Daily Development for Monday, October 29, 2001

By: Patrick A. Randolph, Jr.
Elmer F. Pierson Professor of Law
UMKC School of Law
Of Counsel: Blackwell Sanders Peper Martin
Kansas City, Missouri
prandolph@cctr.umkc.edu

LANDLORD/TENANT; TENANT LIABILITY FOR INJURY TO NEIGHBORING PARTIES: Tenant not liable for trespass where mall landlord fulfills its obligation to provide parking for tenant by trespassing on adjacent property in construction of parking lot, since parking lot was open to all mall tenants and tenant made no effort to direct tenant's customers to that location.

Golonka v. Plaza at Latham LLC., 704 NYS 2d 703 (A.D. 2000)

Landlord claimed that its attorney (since deceased) had advised him that he had acquired by adverse possession certain property adjacent to its mall.   Nevertheless, landlord continued to negotiate with the owner of the property to acquire the property for parking lot expansion.  The negotiations were unsuccessful, but in the meantime the landlord concluded negotiations with J.C. Penny to occupy the mall, and committed in the lease to provide more parking than it then had built.

Landlord simply paved over the adjacent property.  The owner of that property, an octogenarian living in Arizona, didn't discover this for a while, and the property was used for a parking area by various customers of the Penny store and others.  Ultimately, the owner did discover that the mall had paved her land and a legal dispute ensued.

The owner alleged trespass both by the mall owner and by J.C. Penny.

The court found that the mall owner had indeed trespassed on her land and authorized consideration by the trial court of treble damages.  As to J.C. Penny, however, the court acknowledged that one can trespass through one's overt actions even when one is unaware of the fact that one has crossed over to the property of another. But the court held that nonetheless there was no trespass by Penny here.

The landlord had not designated the expanded parking area exclusively for Penny customers.  Any mall customers could park there.  Further, Penny did not direct its customers to park specifically in that area, although, of course, it implicitly invited them to park anywhere that parking was marked in the lot.  In the final analysis, it was the mall owner, and not Penny, that determined whether mall customers would park in the overlapping area.  Consequently, Penny had not trespassed.

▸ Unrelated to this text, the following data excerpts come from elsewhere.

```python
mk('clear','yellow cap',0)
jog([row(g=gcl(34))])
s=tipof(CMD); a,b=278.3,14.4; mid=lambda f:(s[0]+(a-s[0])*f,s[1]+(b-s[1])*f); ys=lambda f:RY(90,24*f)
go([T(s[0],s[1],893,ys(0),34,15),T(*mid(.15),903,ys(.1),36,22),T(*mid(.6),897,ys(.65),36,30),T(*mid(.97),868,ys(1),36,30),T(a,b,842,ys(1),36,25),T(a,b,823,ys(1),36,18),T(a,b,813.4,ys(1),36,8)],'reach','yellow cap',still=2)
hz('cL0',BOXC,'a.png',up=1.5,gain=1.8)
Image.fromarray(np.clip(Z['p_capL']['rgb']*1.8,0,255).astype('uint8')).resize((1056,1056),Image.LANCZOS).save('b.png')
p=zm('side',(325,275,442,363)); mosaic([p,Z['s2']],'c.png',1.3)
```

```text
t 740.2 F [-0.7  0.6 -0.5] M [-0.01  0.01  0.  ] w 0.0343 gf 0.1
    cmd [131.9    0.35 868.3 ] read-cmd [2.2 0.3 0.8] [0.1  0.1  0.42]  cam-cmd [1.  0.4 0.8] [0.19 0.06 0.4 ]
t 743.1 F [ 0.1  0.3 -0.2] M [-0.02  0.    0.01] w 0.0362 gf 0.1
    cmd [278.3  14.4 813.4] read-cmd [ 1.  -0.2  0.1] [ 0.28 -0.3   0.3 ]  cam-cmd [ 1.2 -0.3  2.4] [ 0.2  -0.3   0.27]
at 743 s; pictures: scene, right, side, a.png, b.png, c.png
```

Also see:  Shapera v. Hasselback, 630 N.Y.S.2d 162 (App. Div. 1995).

(Truck stop is not liable to neighbor for truck stop customers who trespass on plaintiff's property or park on the right of way easement granted by plaintiff to defendant, absent special obligations in the deed or easement documents. The court indicates that liability could have arisen if the deed or easement had contained affirmative obligations by the truck stop to prevent its customers from trespassing or parking on the right of way.)

Compare: Housing Authority of City and County of San Francisco v. Aguila, 18 Cal. Rptr. 2d 218 (Cal. App. 1993) (Housing Authority may be liable for noise and other adverse impacts on neighbors of housing project caused by project tenants, their Guests, and others attracted to site if Authority does not take reasonable steps to prevent such impacts.)